After a series of cabinet-level meetings this month at the White House, computer security analysts say the Bush administration is considering creating a new agency or cyberwar center to better protect the federal government's computers and find ways to help private companies and public utilities fend off computer attacks.

Those attacks, which could be just a few key strokes away, could shut down U.S. power grids and communication and banking systems, security analysts warn.
http://blogs.abcnews.com/theblotter/images/2007/09/26/fromchinawith_mn.jpg
"Basically we would find the lights go out, the dial tone stop and we have no ability to access our money," Sami Saydjari, founder and president of the Cyber Defense Agency, told ABC News.

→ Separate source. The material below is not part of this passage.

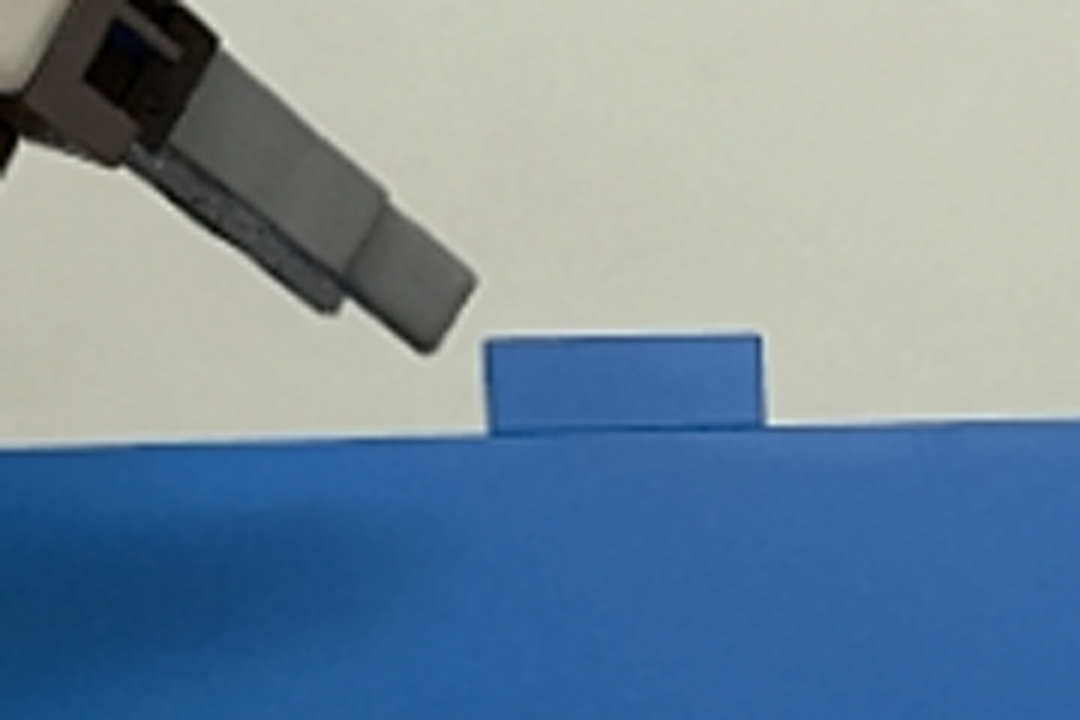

Internet security companies, such as Akamai in Boston, are currently tracking thousands of attacks against the U.S. government and corporate computer systems every day.

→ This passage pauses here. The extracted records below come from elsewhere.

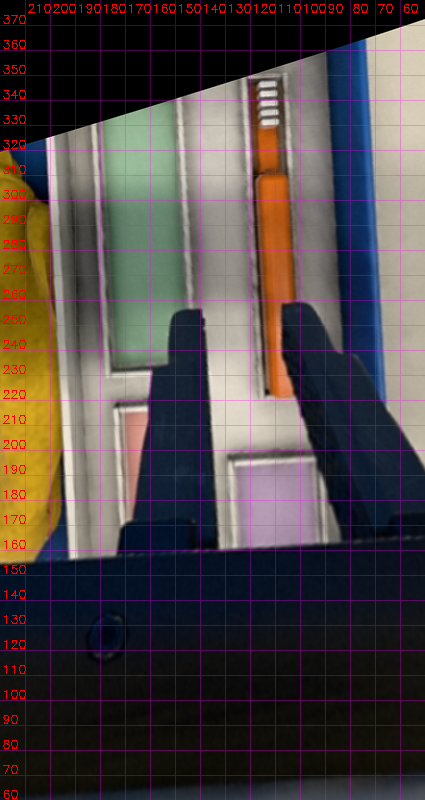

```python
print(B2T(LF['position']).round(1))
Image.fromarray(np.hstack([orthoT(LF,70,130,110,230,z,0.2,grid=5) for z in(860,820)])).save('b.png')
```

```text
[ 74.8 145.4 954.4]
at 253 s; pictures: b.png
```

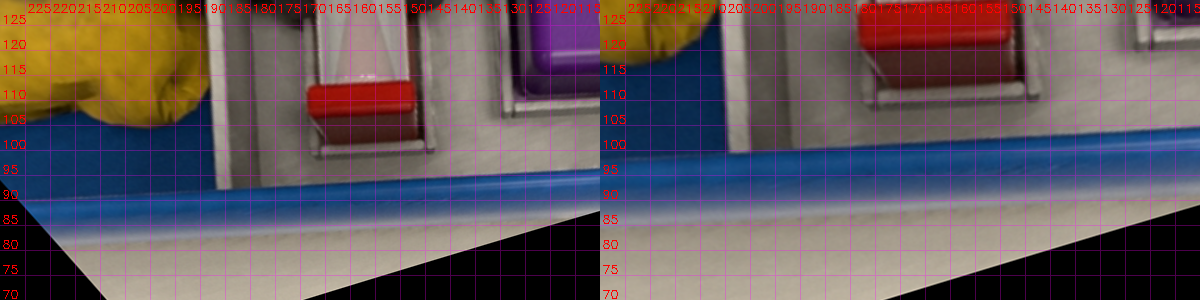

"We would not be in a good situation if we were to enter a cyberwar today," Akamai co-founder and chief scientist Tom Leighton said.

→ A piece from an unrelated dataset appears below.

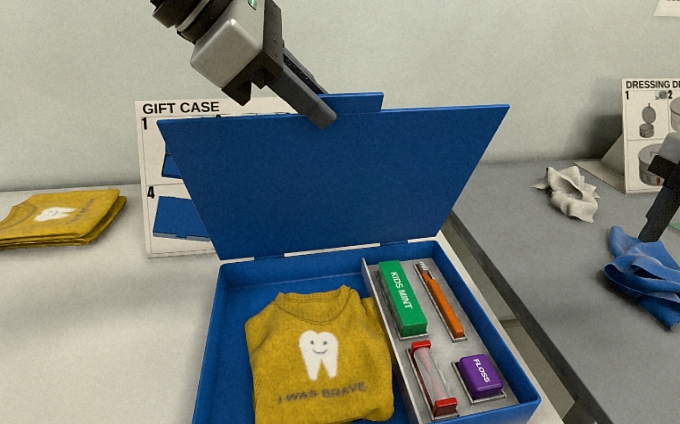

On most days, the single biggest source of those attacks is China.

"A Chinese general has talked about how they would reach out through cyberspace and turn off the American electric power grid before any conflict with China," said Dick Clarke, a former White House counterterrorism official and now ABC News consultant.

White House advisors say alarm bells sounded when this past June Chinese hackers got into the unclassified computers of Secretary of Defense Robert Gates.

"The intelligence community has come to the recognition that China and other foreign governments have free run of American computer networks," Clarke said.

In addition to long-distance hacking, U.S. experts are concerned Chinese-made computer equipment could be sabotaged in ways that are undetectable, the so-called Trojan horse attack.

"My fear is that there are many, many Trojan horses, many, many malicious codes in a large number of our critical systems," Saydjari said. "And that there are just waiting to be activated through some trigger at some time."

The White House says it is asking for $6 billion in the latest budget to increase cybersecurity.

ABC News (http://blogs.abcnews.com/theblotter/2007/09/from-china-with.html)

ODShowtime
09-26-2007, 07:23 PM
I don't know. I think the guy with a 1970s AK47 and one shoe is more of a threat.

http://bitterfact.tripod.com/iraq/images/falluja/reuter_109.jpg

6 billion for critical infrastructure security in the DEFENSE budget.

How much for the Iraq & Afghan wars?


WASHINGTON (AP) -- Defense Secretary Robert Gates will ask Congress on Wednesday to approve nearly $190 billion for the wars in Iraq and Afghanistan in 2008, increasing initial projections by more than a third.

http://www.cnn.com/2007/POLITICS/09/26/iraq.funding.ap/?iref=mpstoryview

Nickdfresh
09-26-2007, 10:15 PM
They won't shut your powergrid down if you're on the eve of war with them...

Hyman Roth
09-26-2007, 10:18 PM
I get at least one ping a week from China.

ODShowtime
09-27-2007, 07:05 PM
Originally posted by ODShowtime
I don't know. I think the guy with a 1970s AK47 and one shoe is more of a threat.

son of a bitch. that picture was fuckin funny.